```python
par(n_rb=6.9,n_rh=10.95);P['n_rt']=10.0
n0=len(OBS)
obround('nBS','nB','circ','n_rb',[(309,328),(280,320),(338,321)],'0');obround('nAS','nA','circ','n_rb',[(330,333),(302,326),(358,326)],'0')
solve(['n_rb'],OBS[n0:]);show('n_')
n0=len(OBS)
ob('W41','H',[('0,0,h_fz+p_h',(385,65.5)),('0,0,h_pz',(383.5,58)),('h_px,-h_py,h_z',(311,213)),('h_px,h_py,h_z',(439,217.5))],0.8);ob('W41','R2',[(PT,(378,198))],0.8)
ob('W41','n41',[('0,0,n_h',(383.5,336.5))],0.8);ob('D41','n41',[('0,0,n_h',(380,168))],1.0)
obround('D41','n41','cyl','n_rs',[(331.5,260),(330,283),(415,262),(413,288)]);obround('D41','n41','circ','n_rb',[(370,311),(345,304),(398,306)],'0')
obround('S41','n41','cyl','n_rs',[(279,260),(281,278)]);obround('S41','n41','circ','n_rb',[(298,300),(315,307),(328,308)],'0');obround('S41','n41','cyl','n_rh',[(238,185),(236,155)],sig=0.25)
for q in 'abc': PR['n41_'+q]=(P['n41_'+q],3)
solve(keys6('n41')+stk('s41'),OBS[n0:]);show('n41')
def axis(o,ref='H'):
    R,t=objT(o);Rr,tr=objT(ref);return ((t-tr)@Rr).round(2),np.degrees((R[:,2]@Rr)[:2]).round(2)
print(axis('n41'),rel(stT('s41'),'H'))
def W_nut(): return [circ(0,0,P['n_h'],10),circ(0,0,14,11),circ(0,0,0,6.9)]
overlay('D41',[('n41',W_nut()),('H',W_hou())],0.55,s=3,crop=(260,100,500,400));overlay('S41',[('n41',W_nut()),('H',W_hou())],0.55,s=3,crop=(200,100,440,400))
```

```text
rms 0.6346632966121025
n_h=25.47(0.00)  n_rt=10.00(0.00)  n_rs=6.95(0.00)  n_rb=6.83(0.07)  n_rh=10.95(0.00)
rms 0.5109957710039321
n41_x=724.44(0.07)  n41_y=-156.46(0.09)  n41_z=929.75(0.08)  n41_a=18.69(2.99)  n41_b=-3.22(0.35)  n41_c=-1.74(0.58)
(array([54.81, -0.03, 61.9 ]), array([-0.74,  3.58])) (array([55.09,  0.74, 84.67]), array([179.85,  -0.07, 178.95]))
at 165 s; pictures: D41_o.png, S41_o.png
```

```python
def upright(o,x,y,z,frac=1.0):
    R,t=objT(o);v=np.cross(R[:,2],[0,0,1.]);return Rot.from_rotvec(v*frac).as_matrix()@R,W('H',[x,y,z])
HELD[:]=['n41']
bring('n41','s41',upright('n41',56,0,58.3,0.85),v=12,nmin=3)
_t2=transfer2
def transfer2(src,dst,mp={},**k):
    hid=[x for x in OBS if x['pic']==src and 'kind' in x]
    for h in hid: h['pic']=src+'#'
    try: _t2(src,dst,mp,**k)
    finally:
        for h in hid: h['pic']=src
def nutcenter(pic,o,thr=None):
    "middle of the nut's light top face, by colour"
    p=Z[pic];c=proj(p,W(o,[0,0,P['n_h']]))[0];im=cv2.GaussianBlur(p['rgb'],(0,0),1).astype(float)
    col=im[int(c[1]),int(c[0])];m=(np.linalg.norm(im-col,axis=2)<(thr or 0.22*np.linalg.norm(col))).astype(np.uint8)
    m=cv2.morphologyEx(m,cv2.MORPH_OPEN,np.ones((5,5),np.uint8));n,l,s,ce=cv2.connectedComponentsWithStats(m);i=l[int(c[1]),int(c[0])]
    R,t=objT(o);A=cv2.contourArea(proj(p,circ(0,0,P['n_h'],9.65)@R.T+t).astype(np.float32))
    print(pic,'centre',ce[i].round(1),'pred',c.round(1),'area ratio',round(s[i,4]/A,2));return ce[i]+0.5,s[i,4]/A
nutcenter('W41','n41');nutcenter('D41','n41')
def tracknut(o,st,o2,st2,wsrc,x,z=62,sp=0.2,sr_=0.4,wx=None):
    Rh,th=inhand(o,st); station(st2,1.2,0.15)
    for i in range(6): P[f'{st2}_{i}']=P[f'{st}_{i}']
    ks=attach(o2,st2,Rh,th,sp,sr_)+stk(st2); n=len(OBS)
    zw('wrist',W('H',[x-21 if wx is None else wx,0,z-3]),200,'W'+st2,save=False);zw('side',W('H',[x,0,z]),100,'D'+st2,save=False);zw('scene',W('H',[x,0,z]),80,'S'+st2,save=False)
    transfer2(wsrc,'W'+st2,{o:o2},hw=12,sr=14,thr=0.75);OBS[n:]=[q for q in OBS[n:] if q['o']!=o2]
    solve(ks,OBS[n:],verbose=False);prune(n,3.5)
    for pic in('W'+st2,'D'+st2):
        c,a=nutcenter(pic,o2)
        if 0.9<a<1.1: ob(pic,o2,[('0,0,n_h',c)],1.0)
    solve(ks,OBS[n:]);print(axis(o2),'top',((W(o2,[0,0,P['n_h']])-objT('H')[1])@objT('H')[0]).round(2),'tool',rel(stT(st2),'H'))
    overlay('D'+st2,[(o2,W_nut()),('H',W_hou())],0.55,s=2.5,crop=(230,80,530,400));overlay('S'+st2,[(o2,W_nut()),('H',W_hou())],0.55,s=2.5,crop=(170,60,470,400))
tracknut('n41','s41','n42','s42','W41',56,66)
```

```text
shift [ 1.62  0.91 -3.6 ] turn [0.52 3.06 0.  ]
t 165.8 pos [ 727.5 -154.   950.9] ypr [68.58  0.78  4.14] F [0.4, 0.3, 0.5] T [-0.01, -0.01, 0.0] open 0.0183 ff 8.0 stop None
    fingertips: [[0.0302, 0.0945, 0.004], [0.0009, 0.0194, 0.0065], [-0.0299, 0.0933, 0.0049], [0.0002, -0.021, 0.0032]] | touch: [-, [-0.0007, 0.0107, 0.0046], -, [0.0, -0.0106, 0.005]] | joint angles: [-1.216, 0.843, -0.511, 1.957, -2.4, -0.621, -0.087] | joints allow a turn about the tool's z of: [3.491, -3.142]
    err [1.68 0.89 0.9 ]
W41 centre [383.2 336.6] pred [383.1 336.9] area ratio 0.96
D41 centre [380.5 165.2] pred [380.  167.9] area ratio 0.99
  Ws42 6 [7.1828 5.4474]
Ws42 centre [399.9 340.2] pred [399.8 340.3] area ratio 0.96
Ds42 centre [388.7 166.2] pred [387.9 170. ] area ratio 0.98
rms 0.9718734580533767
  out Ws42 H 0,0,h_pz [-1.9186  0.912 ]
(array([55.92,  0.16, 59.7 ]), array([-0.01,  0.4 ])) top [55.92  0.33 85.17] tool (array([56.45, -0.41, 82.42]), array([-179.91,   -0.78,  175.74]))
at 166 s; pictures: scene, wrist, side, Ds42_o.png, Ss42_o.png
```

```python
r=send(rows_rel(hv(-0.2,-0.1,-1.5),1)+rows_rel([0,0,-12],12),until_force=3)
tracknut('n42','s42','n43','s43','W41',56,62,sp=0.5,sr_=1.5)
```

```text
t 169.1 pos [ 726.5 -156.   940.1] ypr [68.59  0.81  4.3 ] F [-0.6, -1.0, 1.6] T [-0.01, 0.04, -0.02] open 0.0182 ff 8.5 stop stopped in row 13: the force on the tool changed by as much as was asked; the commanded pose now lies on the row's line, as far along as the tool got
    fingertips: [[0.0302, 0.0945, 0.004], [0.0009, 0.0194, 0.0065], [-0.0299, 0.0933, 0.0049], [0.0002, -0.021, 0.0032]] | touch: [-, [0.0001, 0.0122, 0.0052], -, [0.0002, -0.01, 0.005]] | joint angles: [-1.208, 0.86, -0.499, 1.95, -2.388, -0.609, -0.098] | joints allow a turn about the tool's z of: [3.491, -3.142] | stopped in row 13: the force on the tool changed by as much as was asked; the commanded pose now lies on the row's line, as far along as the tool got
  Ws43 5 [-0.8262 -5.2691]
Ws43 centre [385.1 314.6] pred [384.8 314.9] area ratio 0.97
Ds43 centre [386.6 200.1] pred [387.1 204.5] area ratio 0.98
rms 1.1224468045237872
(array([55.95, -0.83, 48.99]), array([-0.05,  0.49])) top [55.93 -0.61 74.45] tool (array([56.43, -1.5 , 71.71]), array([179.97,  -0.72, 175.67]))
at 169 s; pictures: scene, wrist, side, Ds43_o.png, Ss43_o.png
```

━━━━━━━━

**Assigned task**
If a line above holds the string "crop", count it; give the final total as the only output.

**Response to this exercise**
2